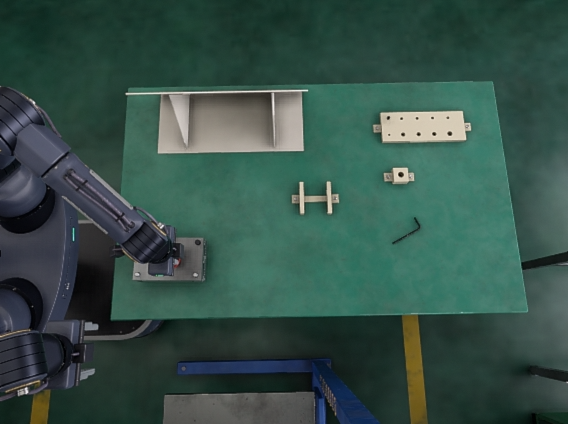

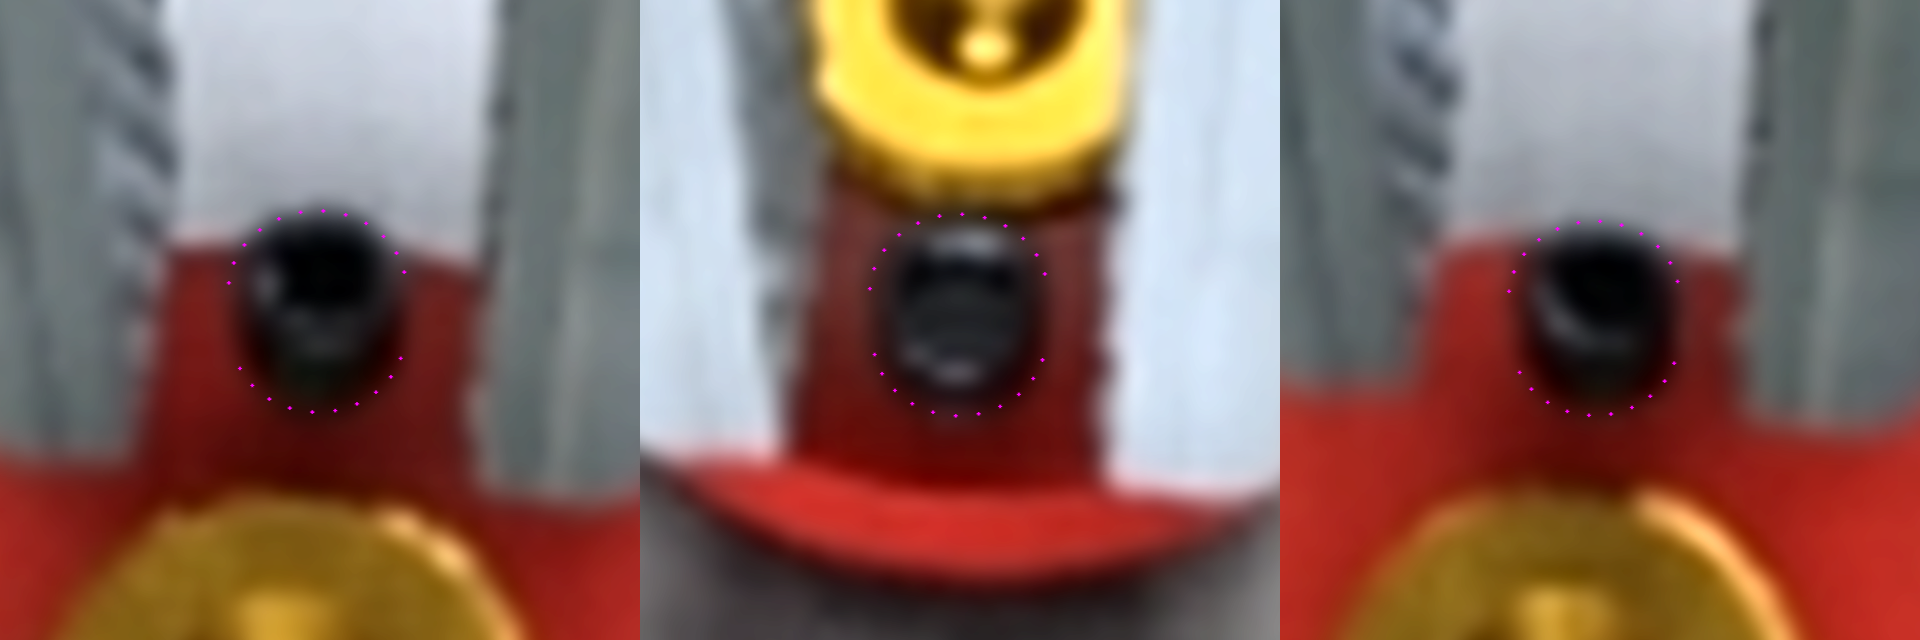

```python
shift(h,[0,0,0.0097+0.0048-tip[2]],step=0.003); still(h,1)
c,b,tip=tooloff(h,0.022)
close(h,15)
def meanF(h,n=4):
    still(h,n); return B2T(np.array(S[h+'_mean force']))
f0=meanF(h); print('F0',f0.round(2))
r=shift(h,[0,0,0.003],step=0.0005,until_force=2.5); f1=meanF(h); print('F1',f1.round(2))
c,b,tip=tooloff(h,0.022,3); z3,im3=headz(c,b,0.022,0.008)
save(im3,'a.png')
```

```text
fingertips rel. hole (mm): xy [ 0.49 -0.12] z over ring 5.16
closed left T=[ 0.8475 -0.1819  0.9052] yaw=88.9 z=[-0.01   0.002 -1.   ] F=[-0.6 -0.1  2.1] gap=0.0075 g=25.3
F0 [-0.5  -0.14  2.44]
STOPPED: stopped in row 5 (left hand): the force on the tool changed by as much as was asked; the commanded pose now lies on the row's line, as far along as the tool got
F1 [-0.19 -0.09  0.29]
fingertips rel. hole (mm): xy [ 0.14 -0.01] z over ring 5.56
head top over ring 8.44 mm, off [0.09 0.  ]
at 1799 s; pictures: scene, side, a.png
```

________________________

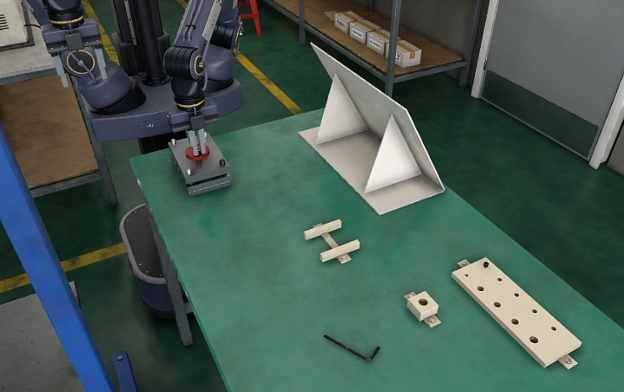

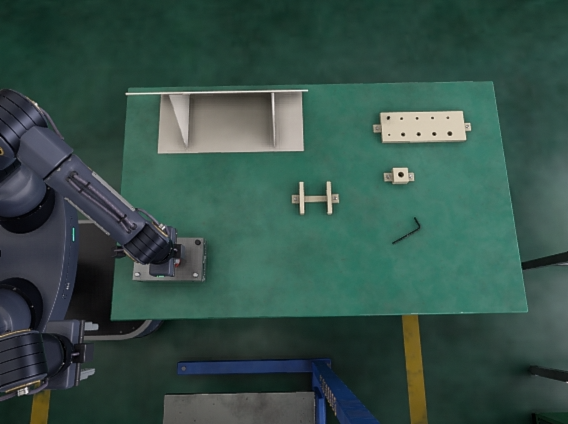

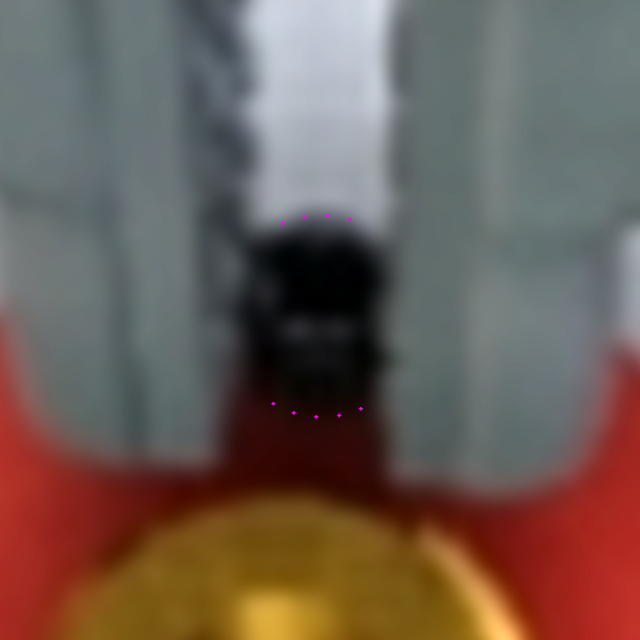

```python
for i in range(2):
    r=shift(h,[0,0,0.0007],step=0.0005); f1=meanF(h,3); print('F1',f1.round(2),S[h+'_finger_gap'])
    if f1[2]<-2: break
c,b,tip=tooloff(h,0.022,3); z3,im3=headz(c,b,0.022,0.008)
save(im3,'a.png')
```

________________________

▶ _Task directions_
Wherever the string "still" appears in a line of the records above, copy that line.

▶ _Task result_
shift(h,[0,0,0.0097+0.0048-tip[2]],step=0.003); still(h,1)
    still(h,n); return B2T(np.array(S[h+'_mean force']))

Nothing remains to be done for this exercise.